O convite, por si só, não levava em consideração que o Guarani-SP tinha sido o vice-campeão do ano anterior e o America-RJ, o quarto lugar. Esses clubes tradicionais (o Guarani, campeão brasileiro de 1978, e o America, campeão do Torneio dos Campeões de 1978, que envolveu quase todos os grandes brasileiros) jamais iriam se recuperar do critério adotado pelo Clube dos 13 para realizar a Copa União.
Com o sucesso da Copa União, a Coca-Cola tentou botar a sua propaganda na camisa da seleção brasileira em um amistoso contra o Chile, em final de 1987. A repercussão foi extremamente negativa, mostrando o quanto a história da “pátria de chuteiras” era levado a sério. Mas, mesmo 100% nacional (os melhores jogadores continuavam indo jogar na Europa) a Seleção Brasileira não deslanchava, acompanhando a marcha do governo Sarney, que após índices elevados de popularidade, caiu em desgraça com o Plano Cruzado e chegou a decretar a moratória do pagamento da dívida externa.

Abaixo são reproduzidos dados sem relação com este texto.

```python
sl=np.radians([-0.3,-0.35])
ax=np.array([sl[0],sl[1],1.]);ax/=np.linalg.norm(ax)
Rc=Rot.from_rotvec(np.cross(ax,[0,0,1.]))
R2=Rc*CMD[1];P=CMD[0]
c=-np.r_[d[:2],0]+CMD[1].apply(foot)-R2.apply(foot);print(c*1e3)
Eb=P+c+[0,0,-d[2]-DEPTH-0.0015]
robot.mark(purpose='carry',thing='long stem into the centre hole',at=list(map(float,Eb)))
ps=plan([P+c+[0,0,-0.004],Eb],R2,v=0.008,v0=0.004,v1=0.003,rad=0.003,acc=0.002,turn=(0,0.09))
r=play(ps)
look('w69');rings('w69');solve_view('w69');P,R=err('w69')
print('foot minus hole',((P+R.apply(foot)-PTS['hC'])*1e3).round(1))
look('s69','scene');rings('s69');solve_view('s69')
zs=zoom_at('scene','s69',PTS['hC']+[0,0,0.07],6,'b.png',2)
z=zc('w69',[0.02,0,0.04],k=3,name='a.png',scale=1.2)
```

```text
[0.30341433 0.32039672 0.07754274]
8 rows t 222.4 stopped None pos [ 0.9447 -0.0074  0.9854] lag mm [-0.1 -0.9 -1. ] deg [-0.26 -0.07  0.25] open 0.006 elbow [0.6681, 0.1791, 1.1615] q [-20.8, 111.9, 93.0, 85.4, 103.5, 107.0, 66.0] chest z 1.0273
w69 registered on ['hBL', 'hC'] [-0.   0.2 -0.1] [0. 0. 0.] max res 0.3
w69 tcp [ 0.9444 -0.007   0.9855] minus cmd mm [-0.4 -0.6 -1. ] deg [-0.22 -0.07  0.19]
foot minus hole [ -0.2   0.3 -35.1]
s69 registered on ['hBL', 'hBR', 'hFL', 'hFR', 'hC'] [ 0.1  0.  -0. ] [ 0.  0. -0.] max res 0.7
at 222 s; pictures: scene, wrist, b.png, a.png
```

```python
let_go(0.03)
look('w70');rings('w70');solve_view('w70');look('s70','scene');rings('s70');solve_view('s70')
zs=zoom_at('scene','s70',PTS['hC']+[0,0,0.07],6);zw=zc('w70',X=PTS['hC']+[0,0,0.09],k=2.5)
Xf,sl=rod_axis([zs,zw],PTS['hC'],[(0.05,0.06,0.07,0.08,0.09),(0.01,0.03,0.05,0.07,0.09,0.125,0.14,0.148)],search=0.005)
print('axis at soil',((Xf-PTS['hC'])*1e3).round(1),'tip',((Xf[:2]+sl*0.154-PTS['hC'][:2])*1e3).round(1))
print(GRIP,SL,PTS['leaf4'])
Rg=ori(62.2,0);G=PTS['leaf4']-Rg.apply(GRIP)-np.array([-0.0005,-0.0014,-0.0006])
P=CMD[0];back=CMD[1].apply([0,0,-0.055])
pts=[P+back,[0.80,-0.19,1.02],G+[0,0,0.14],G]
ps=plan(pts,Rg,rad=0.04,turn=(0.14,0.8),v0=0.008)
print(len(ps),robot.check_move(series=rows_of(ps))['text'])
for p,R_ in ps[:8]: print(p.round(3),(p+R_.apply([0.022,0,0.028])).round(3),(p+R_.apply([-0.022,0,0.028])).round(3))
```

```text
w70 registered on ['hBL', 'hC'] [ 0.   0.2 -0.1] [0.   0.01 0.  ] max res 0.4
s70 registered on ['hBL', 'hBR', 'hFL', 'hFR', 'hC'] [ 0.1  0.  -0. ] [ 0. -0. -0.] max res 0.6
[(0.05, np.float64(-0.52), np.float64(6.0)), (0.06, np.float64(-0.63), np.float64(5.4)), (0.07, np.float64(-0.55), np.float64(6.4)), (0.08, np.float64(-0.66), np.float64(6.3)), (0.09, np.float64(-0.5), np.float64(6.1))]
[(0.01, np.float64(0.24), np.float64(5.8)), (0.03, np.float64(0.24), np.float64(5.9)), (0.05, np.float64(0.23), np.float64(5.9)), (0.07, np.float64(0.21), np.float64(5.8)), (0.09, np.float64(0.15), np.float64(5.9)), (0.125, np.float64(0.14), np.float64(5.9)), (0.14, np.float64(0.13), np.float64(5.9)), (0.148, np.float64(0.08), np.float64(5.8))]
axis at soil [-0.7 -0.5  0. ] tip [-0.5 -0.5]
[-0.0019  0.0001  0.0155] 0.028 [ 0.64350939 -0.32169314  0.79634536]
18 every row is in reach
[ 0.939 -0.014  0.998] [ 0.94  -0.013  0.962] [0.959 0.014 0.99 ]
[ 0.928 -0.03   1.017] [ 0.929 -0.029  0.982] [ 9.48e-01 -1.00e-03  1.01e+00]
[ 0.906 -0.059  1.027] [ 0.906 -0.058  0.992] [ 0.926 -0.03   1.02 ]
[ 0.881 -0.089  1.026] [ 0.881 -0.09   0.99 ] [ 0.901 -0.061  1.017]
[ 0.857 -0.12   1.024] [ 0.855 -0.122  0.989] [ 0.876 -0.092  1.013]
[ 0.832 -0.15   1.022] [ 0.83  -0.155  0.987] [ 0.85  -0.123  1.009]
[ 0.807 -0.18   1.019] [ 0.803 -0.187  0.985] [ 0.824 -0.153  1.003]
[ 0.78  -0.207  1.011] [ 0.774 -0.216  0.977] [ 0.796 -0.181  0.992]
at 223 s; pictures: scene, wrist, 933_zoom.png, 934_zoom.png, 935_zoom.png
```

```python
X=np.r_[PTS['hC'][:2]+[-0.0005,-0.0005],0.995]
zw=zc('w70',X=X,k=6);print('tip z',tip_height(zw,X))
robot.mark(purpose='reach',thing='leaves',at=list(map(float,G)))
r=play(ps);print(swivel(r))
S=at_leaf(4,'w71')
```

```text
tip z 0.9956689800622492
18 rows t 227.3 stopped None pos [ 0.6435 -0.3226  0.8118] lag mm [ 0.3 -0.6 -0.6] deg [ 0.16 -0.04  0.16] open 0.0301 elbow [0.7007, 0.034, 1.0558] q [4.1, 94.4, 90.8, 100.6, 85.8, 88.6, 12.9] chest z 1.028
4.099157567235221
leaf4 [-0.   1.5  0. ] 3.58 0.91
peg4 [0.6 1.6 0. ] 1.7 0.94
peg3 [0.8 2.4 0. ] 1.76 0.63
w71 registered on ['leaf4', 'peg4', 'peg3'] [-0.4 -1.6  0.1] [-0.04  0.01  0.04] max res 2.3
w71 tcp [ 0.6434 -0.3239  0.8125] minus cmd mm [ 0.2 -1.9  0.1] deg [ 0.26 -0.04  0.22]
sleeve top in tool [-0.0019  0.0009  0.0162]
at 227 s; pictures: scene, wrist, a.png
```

Mesmo com Romário, Bebeto, Jorginho, Mazinho e Taffarel (jogadores que seriam campeões mundiais em 1994) o time treinado por Carlos Alberto Silva foi medalha de prata nas Olimpíadas de Seul, perdeu para a seleção soviética a final e ficou com o bi-vice olímpico.
Concomitantemente, iniciou-se o esvaziamento dos campeonatos estaduais, motor do futebol brasileiro dos anos 10 a meados dos anos 80. Criou-se uma nova competição nacional (a Copa do Brasil) e mais uma continental (a Supercopa das Libertadores) mostrando que o eixo do futebol passava a ser a televisão e não os estádios cheios, como já tinha mostrado a parceria do Clube dos 13 com a Rede Globo.
A violência nos estádios, produto do desemprego gerado pela chamada “década perdida”, trouxe uma nova concepção de torcidas organizadas ao estilo hooligans na Inglaterra e os barra-bravas da Argentina, com muitos torcedores profissionais a serviço da disputa de poder em um determinado clube.
O malogro do futebol brasileiro nas Olimpíadas em Seul se deu um pouco antes da chegada do empresário Ricardo Teixeira, genro de João Havelange à presidência da CBF, em janeiro de 1989. Um novo treinador foi tentado no comando do selecionado nacional, Sebastião Lazaroni. No melhor estilo de vocabulário do falecido capitão Coutinho (com os seus termos complicados como overlapping, ponto-futuro, polivalência etc.), porém sem a mesma qualidade no comando, Lazaroni, procurou personificar o novo no futebol brasileiro (bem ao estilo do candidato à primeira eleição presidencial no país, depois de 28 anos, Collor de Mello) e ganhou a Copa América de 1989.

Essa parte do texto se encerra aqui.